In illo témpore: Dixit Jesus turbis Judæórum: Ego vado, et quærétis me, et in peccáto vestro moriémini. Quo ego vado, vos non potéstis veníre. Dicébant ergo Judǽi: Numquid interfíciet semetípsum, quia dixit: Quo ego vado, vos non potéstis veníre? Et dicébat eis: Vos de deórsum estis, ego de supérnis sum. Vos de mundo hoc estis, ego non sum de hoc mundo. Dixi ergo vobis, quia moriémini in peccátis vestris: si enim non credidéritis, quia ego sum, moriémini in peccáto vestro. Dicébant ergo ei: Tu quis es? Dixit eis Jesus: Princípium, qui et loquor vobis. Multa habeo de vobis loqui et judicáre. Sed qui me misit, verax est: et ego quæ audívi ab eo, hæc loquor in mundo. Et non cognovérunt, quia Patrem ejus dicébat Deum. Dixit ergo eis Jesus: Cum exaltavéritis Fílium hóminis, tunc cognoscétis quia ego sum, et a meípso fácio nihil: sed, sicut dócuit me Pater, hæc loquor: et qui me misit, mecum est, et non relíquit me solum: quia ego, quæ plácita sunt ei, fácio semper.
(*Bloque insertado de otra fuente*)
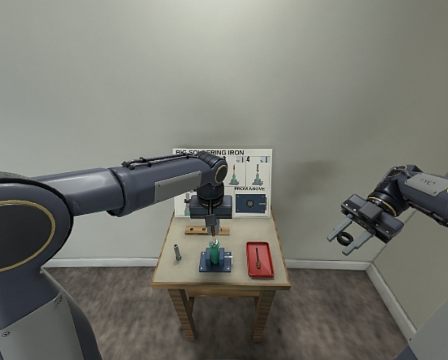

Les dijo Jesús en otra ocasión: Yo me voy, y vosotros me buscaréis, y vendréis a morir en vuestro pecado. Adonde yo voy, no podéis venir vosotros. A esto decían los judíos: ¿Tal vez querrá matarse a sí mismo, y por eso dice: Adonde yo voy, no podéis venir vosotros? Y Jesús proseguía diciéndoles: Vosotros sois de acá abajo, yo soy de arriba: Vosotros sois de este mundo, yo no soy de este mundo. Con razón os he dicho que moriréis en vuestros pecados; porque si no creyereis ser yo lo que soy, moriréis en vuestro pecado. Le replicaban: ¿Pues quién eres tú? Les respondió Jesús: Yo soy el principio de todas las cosas, el mismo que os estoy hablando. Muchas cosas tengo que decir y condenar en cuanto a vosotros; como quiera, el que me ha enviado, es veraz; y yo sólo hablo en el mundo las cosas que le oí a él. Ellos no echaban de ver que decía que Dios era su Padre. Por tanto Jesús les dijo: Cuando hayáis levantado en alto al Hijo del hombre, entonces conoceréis quién soy yo, y que nada hago de mí mismo, sino que hablo lo que mi Padre me ha enseñado. Y el que me ha enviado está siempre conmigo, y no me ha dejado solo; porque yo hago siempre lo que es de su agrado. [Torres Amat]
Ofertorio (Ps. 15, 7; 15, 8)
Benedícam Dóminum, qui tríbuit mihi intelléctum: providébam Dóminum in conspéctu meo semper: quóniam a dextris est mihi, ne commóvear.
Alabaré, pues, al Señor, que me ha dado este entendimiento; a lo cual, aun durante la noche, mi corazón me excitaba. Yo contemplaba siempre al Señor delante de mí, como quien está a mi diestra para sostenerme. [Torres Amat]
Secreta
Hæc hóstia, Dómine, placatiónis et laudis, tua nos protectióne dignos effíciat.
Esta hostia de propiciación y de alabanza, Señor, nos haga dignos de vuestra protección.
Comunión (Ps. 8, 2)
Dómine, Dóminus noster, quam admirábile est nomen tuum in univérsa terra!
Oh Señor, soberano dueño nuestro, ¡cuán admirable es tu santo Nombre en toda la tierra! Porque tu majestad se ve ensalzada sobre los cielos. [Torres Amat]
Poscomunión
Hæc nos commúnio, Dómine, purget a crímine: et cœléstis remédii fáciat esse consórtes.
Esta comunión, Señor, nos purifique del pecado y nos haga partícipes del remedio celestial.